Der Kleine Prinz hat zunächst den Wunsch nach einem Schaf, das ihm der Pilot in zwei Varianten liefert. Ein dickes Schaf (Chiara Bonciani im Flokati-Anzug) wird vom unzufriedenen Prinzen von der Bühne geschubst, ein zu altes Schaf (Matteo Mersi), dessen X-Beine immer einknicken, wackelt durchs Publikum davon. Erst als der Pilot scherzhaft das wollige Futter der Pilotenkappe nach außen kehrt, „mäh!“ und weite Sprünge wie das gewünschte Schaf macht, - Durst macht wohl high - ist der Kleine Prinz zufrieden.
Da sich die weiteren Szenen, Illustrationen der Erzählungen des Kleinen Prinzen, nur im delirierenden Bewusstsein des Piloten abspielen, kommt dieser zunächst nicht mehr vor. Durch diese Szenen mit ausgewählten Stationen seiner Reise zu sehr passenden Musikstücken von Erik Satie treibt der Prinz tänzerisch ziemlich passiv, mit neugierigen Augen meist verwundert auf das Geschehen blickend, in das er hineingezogen wird.
Man sieht zunächst den Prinz auf seinem Heimatplaneten, wo rot der Krater des Vulkans glüht, an dem er sich die Hände wärmt. Affenbrotbäume (Marieke Engelhardt, Eleonora Fabrizi, Ilario Frigione, Raffaele Scicchitano im weißen Ganzkörperkostüm, aus dem viele grüne Hände wuchern), die alles überwuchern wollen, muss er beständig herausreißen. Schließlich braucht er Platz für die zickige Rose (Fatima López Garcia), die er liebend umsorgt. Sie scheint ihn bei ihrem extravaganten Spitzentanz kaum zu bemerken und entzieht sich, sobald der Prinz nach ihrer Hand hascht. Mit einem Fingerzeig schickt sie ihn auf seine Tour in den Weltraum.

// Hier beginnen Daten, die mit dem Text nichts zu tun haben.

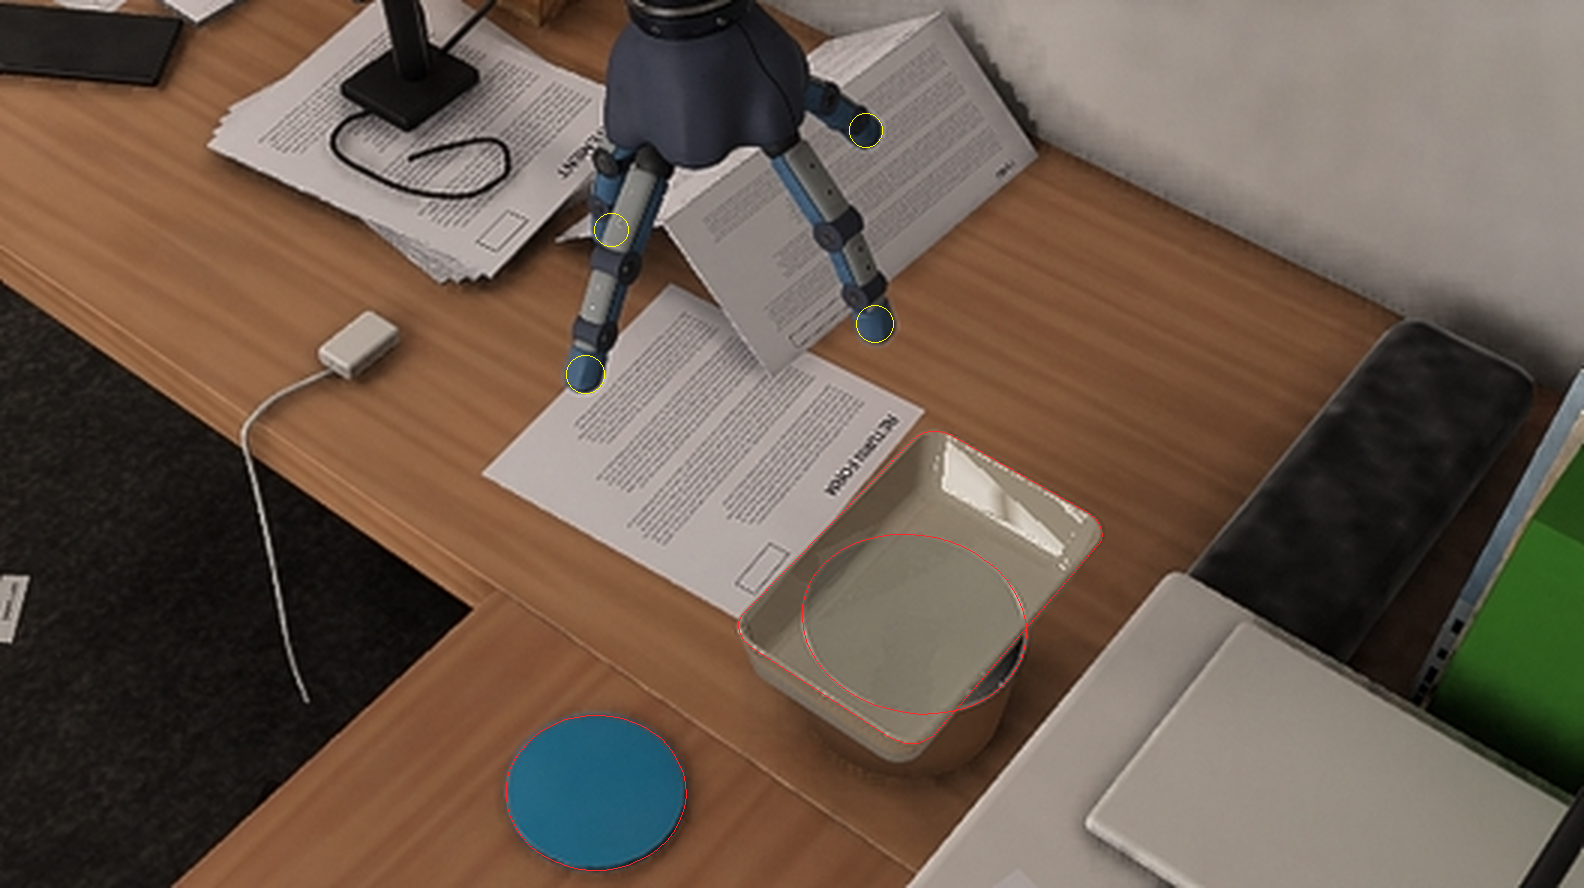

Er trifft zuerst auf einen König (Enrique Sáez Martinez), der mit langer Schleppe weit ausgreifend über die Bühne stolziert und ihn mit dem Reichsapfel zum Untertanen verführen will. Doch der Prinz will, statt die Schleppe zu tragen, nur mit ihr seine Späße treiben.
Auf dem nächsten Stern begegnet er einem Säufer, der mit Stuhl, Tisch und einer Weinflasche eine groteske Einheit auf Rädern bildet. Mühsam hält er das Gleichgewicht, und beständig scheitern seine Versuche, aufzustehen und den Fesseln seiner Konstruktion zu entkommen.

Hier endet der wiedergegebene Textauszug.